Mais je fais aussi référence aux expériences menées par Florence Quartier à Genève (Un avenir pour la vieillesse, Doin, éd.) sur la relation thérapeutique qui peut s’installer entre des « déments séniles » et des soignants apparemment mal préparés.
D’ailleurs, on se rend compte que dans la vulgate psychanalytique, dans laquelle les expériences infantiles, précoces (ou souvent couvertes par ce que l’on appelle l’amnésie infantile) sont plus immédiatement accessibles aux personnes âgées.

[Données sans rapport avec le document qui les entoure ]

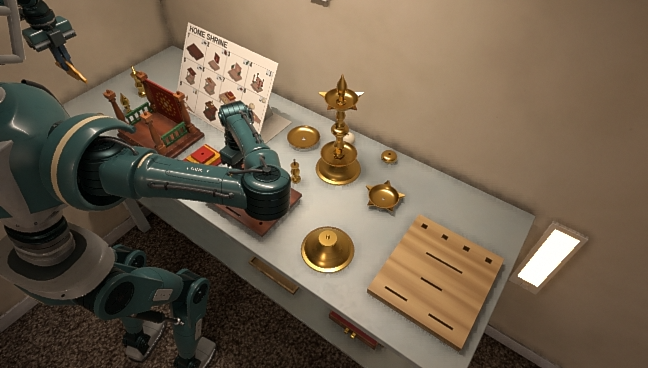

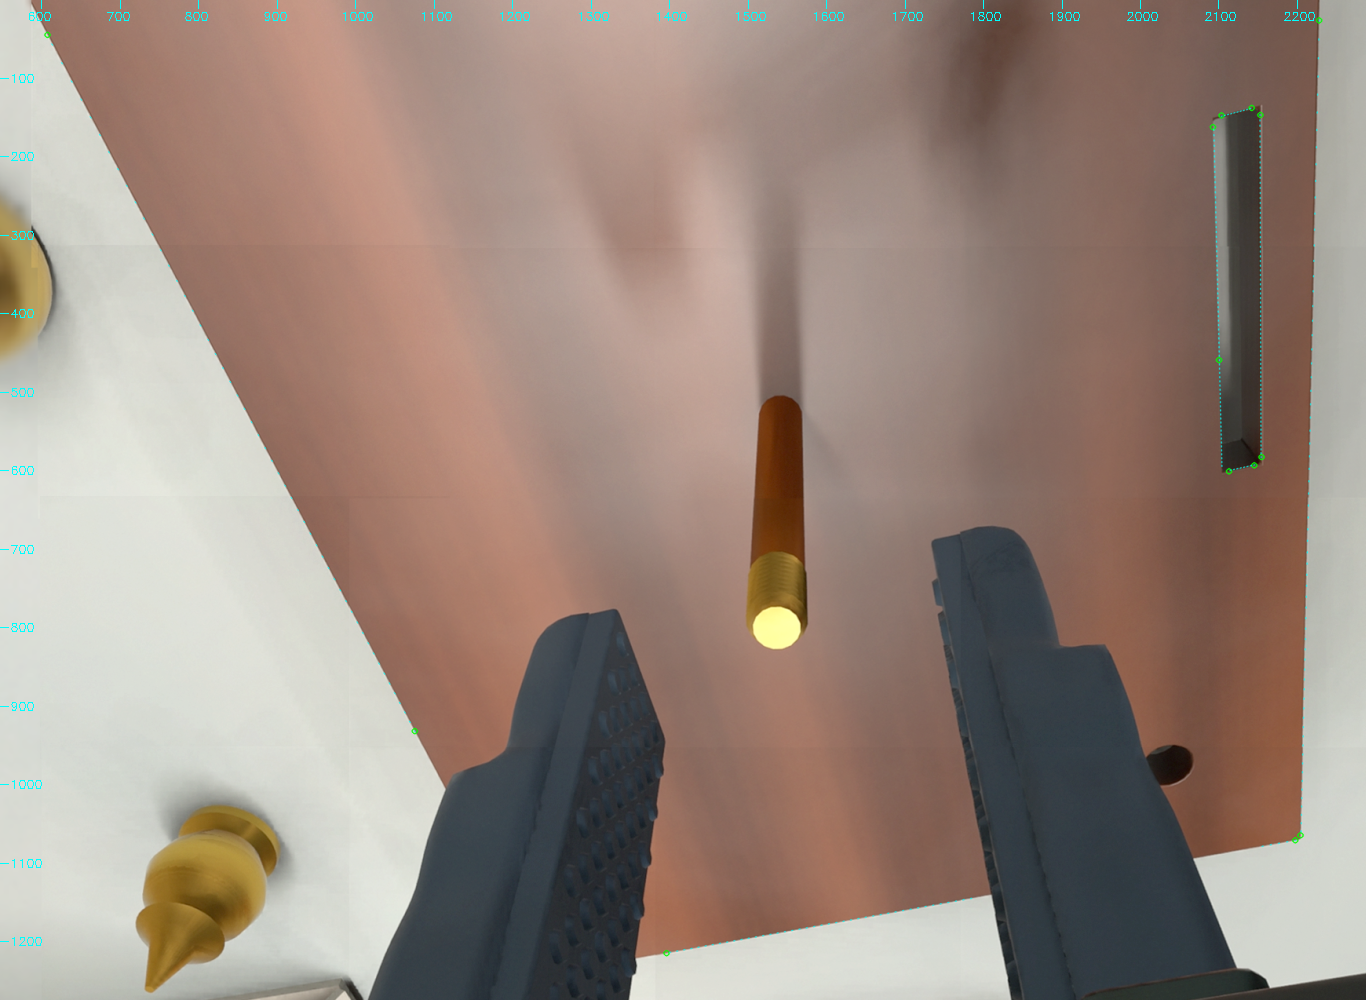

C’est d’ailleurs peut-être, un des paramètres, de ce que l’on appelle leur labilité émotionnelle, car ces expériences infantiles sont très chargées, surchargées d’affects.
Bref, ce pour quoi je plaide, c’est pour une véritable refondation de la clinique psychiatrique, médicale des personnes âgées (un peu comme le travail qui a été fait, en psychiatrie, par les psychiatres d’enfants il y a quelques décennies), en liaison avec les efforts de classification moderne (voir La médecine de la personne, Doin Arnette, qui vient de paraître). Je plaide pour une clinique respectueuse de la personne concernée, ce qui implique un travail sur soi même, sur l’observateur et le classificateur.
C’est la chance de la gériatrie que d’être à ce point la proie de fantasmes collectifs qu’elle puisse, par retour devenir un exemple ou un modèle pour l’ensemble de la médecine.